Auch Ringier, Tamedia und CH Media verbieten es, die Zugangsdaten mit anderen außerhalb des Haushalts zu teilen. Dennoch sind sie kulanter als die NZZ: Alle drei Verlagshäuser erlauben es ihren Kunden, die Zugangsdaten innerhalb des Haushalts weiterzugeben. So können ihre Magazine gleichzeitig auf bis zu fünf Geräten gelesen werden. Obwohl dieser Zusatznutzen existiert, werben die Verlage nicht aktiv dafür. Verständlicherweise hoffen sie, in Zukunft auch Abos für Familien oder Haushalte verkaufen zu können, die mehr profitieren als ein mehrfach genutztes Einzel-Abo.

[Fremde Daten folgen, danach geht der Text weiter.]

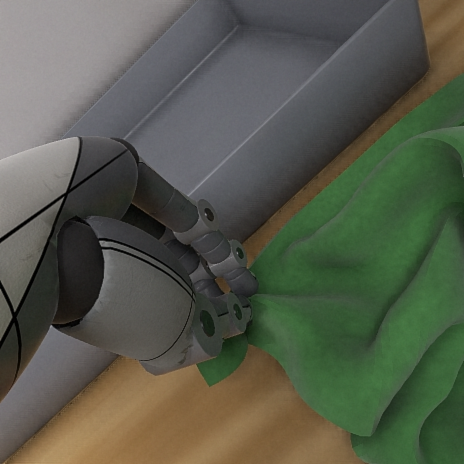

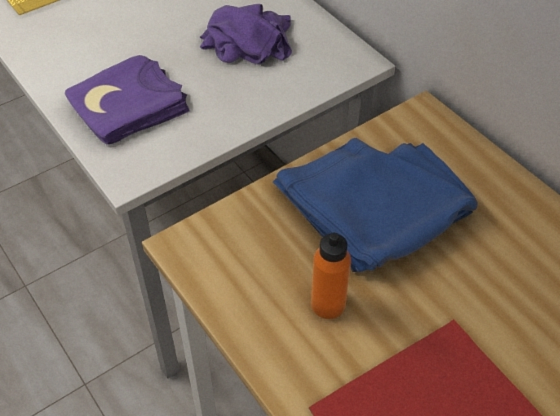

Internationale Verlage ziehen nicht nach
Auch internationale Titel wie die New York Times oder die Washington Post bieten keine digitalen Abos an, die gleichzeitig auf mehreren Geräten genutzt werden können, außer für Unternehmen. Vor sechs Jahren erwähnte Mark Thompson, CEO der New York Times, dass Familien-Abos geplant seien. Doch bisher ist nichts daraus geworden. Es gibt jedoch Verlage, die trotz gegenteiliger AGB die Mehrfachnutzung explizit erlauben. So erlaubt beispielsweise die Osnabrücker Zeitung ihren Nutzern den gleichzeitigen Zugang zu ihren digitalen Angeboten auf drei Geräten. In Kanada erlaubt es die führende Zeitung The Globe and Mail ihren Abonnenten ausdrücklich, einen Account gleichzeitig auf vier Geräten zu nutzen.
Es bleibt zu hoffen, dass die großen Schweizer Verlage bald nachziehen und digitale Abos anbieten, die für die Mehrfachnutzung im Haushalt geeignet sind. Die Kunden würden es sicherlich zu schätzen wissen, wenn sie ihr Abonnement mit anderen teilen könnten.